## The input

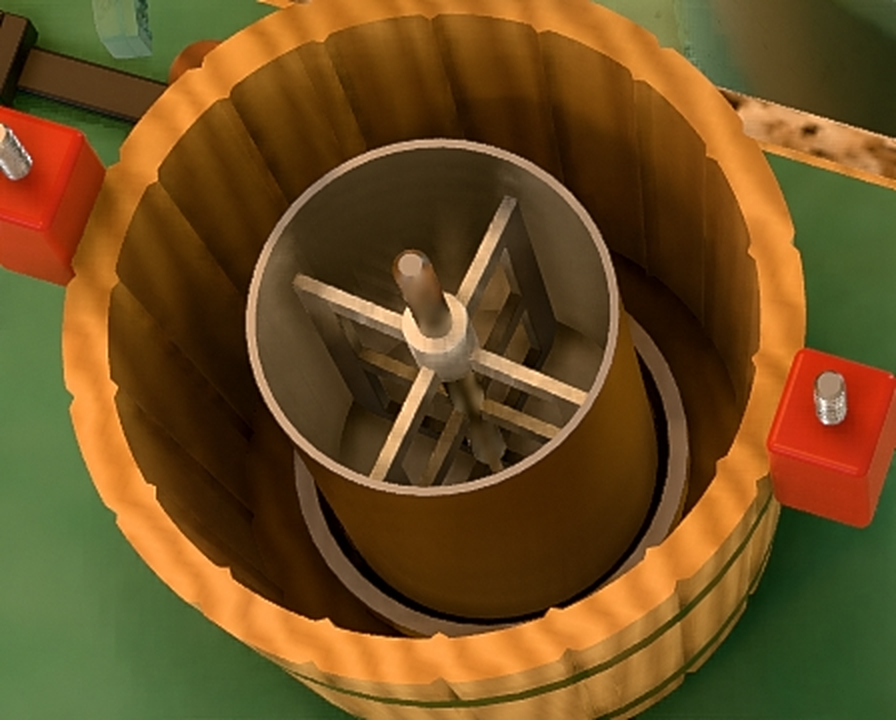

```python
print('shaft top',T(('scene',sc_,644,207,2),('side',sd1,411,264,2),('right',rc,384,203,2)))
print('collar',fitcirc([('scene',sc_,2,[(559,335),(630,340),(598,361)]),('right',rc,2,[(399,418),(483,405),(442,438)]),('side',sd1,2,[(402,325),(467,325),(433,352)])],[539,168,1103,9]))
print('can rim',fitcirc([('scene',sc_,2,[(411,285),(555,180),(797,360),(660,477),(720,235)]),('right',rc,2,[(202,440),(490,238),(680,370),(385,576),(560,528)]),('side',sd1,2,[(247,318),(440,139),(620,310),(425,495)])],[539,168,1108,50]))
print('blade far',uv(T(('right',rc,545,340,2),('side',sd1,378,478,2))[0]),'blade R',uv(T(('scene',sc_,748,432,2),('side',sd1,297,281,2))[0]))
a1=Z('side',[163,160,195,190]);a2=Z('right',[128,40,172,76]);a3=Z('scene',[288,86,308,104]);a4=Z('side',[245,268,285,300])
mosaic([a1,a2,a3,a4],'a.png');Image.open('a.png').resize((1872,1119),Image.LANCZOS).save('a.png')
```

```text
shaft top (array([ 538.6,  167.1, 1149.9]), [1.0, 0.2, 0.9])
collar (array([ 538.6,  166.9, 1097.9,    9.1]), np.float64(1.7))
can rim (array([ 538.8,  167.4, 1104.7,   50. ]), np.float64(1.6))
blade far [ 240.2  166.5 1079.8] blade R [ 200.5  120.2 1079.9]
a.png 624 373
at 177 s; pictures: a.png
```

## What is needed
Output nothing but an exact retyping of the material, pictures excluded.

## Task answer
```python
print('shaft top',T(('scene',sc_,644,207,2),('side',sd1,411,264,2),('right',rc,384,203,2)))
print('collar',fitcirc([('scene',sc_,2,[(559,335),(630,340),(598,361)]),('right',rc,2,[(399,418),(483,405),(442,438)]),('side',sd1,2,[(402,325),(467,325),(433,352)])],[539,168,1103,9]))
print('can rim',fitcirc([('scene',sc_,2,[(411,285),(555,180),(797,360),(660,477),(720,235)]),('right',rc,2,[(202,440),(490,238),(680,370),(385,576),(560,528)]),('side',sd1,2,[(247,318),(440,139),(620,310),(425,495)])],[539,168,1108,50]))
print('blade far',uv(T(('right',rc,545,340,2),('side',sd1,378,478,2))[0]),'blade R',uv(T(('scene',sc_,748,432,2),('side',sd1,297,281,2))[0]))
a1=Z('side',[163,160,195,190]);a2=Z('right',[128,40,172,76]);a3=Z('scene',[288,86,308,104]);a4=Z('side',[245,268,285,300])
mosaic([a1,a2,a3,a4],'a.png');Image.open('a.png').resize((1872,1119),Image.LANCZOS).save('a.png')
```

```text
shaft top (array([ 538.6,  167.1, 1149.9]), [1.0, 0.2, 0.9])
collar (array([ 538.6,  166.9, 1097.9,    9.1]), np.float64(1.7))
can rim (array([ 538.8,  167.4, 1104.7,   50. ]), np.float64(1.6))
blade far [ 240.2  166.5 1079.8] blade R [ 200.5  120.2 1079.9]
a.png 624 373
at 177 s; pictures: a.png
```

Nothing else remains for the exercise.